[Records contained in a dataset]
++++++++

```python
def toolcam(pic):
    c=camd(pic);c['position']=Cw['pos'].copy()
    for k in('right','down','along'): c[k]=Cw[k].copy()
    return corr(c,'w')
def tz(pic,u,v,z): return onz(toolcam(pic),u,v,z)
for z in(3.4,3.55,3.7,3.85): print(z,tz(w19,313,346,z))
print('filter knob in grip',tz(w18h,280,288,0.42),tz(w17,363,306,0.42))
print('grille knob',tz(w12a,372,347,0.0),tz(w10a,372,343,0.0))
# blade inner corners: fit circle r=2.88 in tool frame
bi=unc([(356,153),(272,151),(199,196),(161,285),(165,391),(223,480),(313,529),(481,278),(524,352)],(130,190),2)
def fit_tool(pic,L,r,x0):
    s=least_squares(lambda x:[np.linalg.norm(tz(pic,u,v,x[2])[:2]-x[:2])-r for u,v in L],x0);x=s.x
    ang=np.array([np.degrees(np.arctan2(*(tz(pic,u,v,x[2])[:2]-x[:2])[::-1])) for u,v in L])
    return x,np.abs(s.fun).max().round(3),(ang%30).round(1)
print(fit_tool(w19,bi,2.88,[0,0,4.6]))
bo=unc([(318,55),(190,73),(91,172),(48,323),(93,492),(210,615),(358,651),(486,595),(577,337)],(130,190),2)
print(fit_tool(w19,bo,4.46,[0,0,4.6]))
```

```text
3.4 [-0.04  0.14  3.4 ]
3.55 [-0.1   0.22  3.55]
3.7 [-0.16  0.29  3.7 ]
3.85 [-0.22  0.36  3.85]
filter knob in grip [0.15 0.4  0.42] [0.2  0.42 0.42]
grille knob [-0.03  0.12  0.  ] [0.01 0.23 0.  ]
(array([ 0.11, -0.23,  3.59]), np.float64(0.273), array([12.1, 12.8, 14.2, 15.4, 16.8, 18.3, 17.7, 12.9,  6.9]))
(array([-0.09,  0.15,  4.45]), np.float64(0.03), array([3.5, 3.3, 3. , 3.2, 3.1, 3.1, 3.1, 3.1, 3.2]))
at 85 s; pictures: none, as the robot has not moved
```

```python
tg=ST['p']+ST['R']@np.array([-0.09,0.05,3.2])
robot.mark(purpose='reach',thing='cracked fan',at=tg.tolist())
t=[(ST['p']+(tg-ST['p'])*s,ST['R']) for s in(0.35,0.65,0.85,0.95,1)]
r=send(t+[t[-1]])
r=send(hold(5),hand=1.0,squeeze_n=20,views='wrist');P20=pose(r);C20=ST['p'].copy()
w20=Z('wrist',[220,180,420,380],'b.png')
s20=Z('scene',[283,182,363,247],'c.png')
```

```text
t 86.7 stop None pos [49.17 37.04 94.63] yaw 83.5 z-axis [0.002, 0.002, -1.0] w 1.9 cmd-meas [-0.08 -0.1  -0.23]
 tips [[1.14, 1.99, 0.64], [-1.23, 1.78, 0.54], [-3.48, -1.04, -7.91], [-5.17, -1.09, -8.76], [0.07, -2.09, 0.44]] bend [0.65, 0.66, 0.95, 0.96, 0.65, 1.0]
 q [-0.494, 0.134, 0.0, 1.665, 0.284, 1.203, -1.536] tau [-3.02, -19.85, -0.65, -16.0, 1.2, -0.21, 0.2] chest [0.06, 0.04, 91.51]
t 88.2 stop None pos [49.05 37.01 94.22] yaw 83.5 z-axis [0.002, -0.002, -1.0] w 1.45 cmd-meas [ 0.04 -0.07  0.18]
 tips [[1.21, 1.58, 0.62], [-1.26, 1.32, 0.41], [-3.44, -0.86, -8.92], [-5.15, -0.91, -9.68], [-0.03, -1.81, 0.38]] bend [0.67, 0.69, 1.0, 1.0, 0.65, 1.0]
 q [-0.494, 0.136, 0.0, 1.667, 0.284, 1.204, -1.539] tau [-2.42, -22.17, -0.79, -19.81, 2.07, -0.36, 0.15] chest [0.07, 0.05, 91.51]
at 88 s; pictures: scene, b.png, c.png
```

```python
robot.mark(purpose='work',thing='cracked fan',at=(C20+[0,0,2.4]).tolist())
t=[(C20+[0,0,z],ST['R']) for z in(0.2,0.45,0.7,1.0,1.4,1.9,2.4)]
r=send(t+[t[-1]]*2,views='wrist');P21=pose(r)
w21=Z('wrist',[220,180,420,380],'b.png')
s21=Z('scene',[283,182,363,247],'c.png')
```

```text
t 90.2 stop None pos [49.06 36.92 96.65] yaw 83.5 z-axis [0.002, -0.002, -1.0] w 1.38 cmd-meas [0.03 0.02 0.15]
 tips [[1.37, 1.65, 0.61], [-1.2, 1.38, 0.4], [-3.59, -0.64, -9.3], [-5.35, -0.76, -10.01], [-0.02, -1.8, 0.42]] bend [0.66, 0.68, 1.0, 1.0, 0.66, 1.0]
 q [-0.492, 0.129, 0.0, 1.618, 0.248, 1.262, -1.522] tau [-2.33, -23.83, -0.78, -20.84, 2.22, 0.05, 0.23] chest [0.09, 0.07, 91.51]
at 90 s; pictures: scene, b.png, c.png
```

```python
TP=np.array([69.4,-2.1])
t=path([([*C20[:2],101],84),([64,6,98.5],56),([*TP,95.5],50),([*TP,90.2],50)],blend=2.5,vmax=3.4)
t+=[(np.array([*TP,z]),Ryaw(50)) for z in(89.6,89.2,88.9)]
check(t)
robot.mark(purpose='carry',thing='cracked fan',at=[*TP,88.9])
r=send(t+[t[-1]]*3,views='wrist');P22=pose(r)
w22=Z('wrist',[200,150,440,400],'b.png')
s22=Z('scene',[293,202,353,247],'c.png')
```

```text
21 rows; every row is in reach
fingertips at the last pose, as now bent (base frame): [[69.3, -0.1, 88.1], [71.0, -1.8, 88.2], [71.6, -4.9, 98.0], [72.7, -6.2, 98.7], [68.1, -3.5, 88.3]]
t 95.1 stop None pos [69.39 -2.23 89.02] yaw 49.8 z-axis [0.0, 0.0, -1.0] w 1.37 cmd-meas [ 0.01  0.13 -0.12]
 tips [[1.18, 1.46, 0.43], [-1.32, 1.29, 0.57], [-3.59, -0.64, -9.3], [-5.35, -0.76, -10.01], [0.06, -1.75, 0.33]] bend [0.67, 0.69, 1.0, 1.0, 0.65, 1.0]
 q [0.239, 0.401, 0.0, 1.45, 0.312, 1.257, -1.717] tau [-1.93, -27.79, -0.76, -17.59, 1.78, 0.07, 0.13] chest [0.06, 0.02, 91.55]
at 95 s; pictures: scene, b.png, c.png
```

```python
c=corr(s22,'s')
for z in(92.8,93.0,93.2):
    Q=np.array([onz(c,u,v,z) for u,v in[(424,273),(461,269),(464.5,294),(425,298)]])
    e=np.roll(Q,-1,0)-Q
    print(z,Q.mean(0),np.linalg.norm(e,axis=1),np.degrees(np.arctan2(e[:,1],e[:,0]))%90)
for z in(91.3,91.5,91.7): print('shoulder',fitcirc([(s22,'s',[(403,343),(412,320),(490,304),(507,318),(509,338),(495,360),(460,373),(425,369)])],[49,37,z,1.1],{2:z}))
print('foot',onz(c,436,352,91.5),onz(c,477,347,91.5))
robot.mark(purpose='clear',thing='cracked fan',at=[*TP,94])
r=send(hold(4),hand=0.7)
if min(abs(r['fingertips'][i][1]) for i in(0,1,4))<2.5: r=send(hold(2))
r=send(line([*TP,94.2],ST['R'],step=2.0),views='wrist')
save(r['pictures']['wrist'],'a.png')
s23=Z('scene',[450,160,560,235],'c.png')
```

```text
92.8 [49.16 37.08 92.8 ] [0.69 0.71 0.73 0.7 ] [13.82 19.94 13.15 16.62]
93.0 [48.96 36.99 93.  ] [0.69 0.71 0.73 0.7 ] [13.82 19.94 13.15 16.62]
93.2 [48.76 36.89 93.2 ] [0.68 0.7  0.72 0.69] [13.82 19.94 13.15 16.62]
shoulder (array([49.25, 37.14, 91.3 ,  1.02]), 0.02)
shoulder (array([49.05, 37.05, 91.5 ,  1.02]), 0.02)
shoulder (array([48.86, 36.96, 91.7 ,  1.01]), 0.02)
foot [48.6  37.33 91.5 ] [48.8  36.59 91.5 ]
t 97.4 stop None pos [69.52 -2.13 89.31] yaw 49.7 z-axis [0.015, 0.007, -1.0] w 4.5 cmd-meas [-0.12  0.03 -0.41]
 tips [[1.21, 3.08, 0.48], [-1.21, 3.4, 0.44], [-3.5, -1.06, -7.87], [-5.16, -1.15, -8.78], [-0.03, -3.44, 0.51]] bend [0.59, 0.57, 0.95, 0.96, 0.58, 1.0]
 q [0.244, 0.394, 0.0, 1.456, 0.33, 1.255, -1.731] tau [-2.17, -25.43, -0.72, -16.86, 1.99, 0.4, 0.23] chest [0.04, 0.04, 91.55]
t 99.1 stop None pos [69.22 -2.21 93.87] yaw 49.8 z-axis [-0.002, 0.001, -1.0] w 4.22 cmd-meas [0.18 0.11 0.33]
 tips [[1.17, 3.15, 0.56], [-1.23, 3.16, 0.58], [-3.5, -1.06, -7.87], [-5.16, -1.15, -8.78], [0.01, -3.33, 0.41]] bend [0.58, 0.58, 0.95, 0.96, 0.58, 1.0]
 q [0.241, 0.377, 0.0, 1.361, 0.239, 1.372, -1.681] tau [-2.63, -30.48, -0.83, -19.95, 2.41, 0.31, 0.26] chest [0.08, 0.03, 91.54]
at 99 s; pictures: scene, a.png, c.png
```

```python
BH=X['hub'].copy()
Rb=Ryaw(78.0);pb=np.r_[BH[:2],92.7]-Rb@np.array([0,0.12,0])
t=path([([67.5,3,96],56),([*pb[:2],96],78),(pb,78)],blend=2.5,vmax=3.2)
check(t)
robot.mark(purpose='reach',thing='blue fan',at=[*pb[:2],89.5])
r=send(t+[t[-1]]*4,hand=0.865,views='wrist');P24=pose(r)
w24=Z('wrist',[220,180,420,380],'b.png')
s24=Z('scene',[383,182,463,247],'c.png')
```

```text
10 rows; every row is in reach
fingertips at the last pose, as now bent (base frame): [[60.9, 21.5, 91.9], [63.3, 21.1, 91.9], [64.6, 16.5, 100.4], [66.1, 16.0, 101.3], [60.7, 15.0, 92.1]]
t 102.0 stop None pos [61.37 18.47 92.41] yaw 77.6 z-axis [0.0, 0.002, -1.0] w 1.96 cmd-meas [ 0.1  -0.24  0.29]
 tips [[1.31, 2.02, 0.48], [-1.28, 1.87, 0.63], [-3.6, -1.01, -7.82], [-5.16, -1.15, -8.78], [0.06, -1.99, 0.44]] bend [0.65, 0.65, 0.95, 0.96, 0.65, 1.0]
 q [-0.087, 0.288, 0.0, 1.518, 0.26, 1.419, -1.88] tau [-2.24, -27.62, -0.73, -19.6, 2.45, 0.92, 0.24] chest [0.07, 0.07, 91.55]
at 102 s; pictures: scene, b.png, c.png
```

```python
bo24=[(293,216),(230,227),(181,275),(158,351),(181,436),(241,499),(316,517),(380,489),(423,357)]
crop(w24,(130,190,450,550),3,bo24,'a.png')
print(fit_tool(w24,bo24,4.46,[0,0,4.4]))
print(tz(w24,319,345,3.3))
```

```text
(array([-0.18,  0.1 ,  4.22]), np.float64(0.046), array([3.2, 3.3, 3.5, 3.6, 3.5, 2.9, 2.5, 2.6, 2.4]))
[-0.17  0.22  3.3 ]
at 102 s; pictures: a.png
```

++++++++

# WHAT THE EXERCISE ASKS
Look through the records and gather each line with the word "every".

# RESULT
21 rows; every row is in reach
10 rows; every row is in reach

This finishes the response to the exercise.